Putin recently ordered a mobilisation of 3,00,000 reservist soldiers to improve the Russian war efforts. Russia has suffered from huge losses on the frontlines and its soldiers are reported to be suffering from low morale, poor training, and poor equipment. There is also believed to be a shortfall of soldiers, which the mobilisation is expected to bridge.
Zelenskyy earlier this week warned that he believes Moscow wants to spend the winter getting ready for a new offensive, or at least preparing fortifications while mobilising more troops. Regardless, he declared that his forces will ultimately oust Russian troops from all of Ukraine.
"We can do it with the force of arms. But we need time," said Zelenskyy, the only leader who was allowed to address the assembly by video this year.
The Russian invasion of Ukraine came at a time when the world had just started to recover from two years of Covid-19 pandemic that disrupted every aspect of the world from education to industrial supply lines and agriculture.
Ukraine and Russia are among the largest foodgrain producers of the world. Together with Belarus, the two countries are also key global suppliers of fertilisers.

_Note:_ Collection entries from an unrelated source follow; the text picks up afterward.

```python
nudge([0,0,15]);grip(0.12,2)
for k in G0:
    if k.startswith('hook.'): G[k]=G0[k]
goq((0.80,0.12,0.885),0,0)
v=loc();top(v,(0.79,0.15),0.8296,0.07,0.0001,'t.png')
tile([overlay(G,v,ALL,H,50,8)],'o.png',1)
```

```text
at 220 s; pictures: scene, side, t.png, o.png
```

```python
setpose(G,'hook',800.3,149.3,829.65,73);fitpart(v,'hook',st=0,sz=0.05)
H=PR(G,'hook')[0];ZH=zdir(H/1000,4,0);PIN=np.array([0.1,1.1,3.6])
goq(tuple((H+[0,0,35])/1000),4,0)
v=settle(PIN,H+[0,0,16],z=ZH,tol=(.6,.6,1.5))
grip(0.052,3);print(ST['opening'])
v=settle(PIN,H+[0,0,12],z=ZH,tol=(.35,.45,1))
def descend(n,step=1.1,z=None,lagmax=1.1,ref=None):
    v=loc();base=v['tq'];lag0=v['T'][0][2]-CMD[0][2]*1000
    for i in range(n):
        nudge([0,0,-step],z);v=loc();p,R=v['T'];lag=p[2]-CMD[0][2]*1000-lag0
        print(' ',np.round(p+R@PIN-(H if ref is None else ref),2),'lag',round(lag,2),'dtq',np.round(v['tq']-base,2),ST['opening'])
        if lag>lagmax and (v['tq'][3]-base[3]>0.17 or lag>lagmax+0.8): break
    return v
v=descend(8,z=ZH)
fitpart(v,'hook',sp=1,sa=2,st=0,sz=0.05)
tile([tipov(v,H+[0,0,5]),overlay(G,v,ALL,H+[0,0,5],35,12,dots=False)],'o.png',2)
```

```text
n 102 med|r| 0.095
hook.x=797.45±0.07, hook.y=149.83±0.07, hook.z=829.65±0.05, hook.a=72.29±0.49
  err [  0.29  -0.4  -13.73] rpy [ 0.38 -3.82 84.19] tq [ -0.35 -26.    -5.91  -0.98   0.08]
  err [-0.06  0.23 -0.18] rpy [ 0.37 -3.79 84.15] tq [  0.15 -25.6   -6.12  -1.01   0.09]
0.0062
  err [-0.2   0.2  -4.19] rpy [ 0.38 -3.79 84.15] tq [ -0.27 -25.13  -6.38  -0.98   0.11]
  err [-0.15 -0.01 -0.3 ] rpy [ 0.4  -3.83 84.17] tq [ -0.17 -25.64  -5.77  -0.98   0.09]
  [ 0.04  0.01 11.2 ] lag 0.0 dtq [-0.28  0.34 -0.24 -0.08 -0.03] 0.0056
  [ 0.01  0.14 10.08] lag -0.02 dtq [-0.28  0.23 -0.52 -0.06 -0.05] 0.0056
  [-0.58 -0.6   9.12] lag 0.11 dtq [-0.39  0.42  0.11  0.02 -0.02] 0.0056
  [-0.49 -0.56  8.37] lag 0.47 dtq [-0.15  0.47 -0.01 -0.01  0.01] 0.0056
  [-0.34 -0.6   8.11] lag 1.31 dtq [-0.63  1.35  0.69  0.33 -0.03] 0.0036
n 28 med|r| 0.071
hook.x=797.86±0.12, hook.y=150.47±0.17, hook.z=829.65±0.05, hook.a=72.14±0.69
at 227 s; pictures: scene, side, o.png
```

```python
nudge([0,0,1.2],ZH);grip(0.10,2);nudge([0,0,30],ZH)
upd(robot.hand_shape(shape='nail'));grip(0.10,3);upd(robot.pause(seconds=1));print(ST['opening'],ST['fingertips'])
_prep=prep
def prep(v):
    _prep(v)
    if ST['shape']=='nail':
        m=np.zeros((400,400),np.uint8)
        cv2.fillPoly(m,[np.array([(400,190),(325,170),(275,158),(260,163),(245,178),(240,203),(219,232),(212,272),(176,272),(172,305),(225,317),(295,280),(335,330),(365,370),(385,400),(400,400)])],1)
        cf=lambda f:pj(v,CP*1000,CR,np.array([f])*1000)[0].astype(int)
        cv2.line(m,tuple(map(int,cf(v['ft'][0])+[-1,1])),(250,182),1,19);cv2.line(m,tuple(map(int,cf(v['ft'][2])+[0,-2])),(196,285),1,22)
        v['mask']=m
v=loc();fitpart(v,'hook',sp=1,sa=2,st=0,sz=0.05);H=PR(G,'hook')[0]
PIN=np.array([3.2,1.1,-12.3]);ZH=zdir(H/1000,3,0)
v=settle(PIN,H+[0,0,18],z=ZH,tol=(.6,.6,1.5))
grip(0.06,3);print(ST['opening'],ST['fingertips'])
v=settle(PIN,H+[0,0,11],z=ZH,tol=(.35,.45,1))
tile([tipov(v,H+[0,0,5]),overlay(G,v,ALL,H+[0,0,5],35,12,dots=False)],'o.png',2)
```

The war in Ukraine and the blockade at its ports and disruption of farming meant that countries depending on food imports from these countries were plunged to grave food insecurity.
A deal recently brokered by the UN and Turkey has helped get Ukrainian grain moving, but fertilizer shipments have proved more difficult.
At a news conference after his speech, Lavrov said he discussed problems with the deal at a meeting this week with UN Secretary-General Antonio Guterres.
Although international sanctions against Russia did not target food and fertiliser exports, shipping and insurance companies and banks have been loath to deal with Moscow — and the Kremlin has frequently pointed to that in alleging that Western sanctions have exacerbated the crisis. Lavrov told reporters on Saturday that Russia wants fertiliser stuck in European ports to be given to needy countries quickly.
At the Security Council on Thursday, Ukraine and Russia faced off, in a rare moment when Lavrov and his Ukrainian counterpart, Dmytro Kuleba, were in the same room — though they kept their distance.
The General Assembly voted overwhelmingly in March to deplore Russia's aggression against Ukraine, call for immediate withdrawal of all Russian forces, and urge protection for millions of civilians. The next month, members agreed by a smaller margin to suspend Russia from the UN Human Rights Council.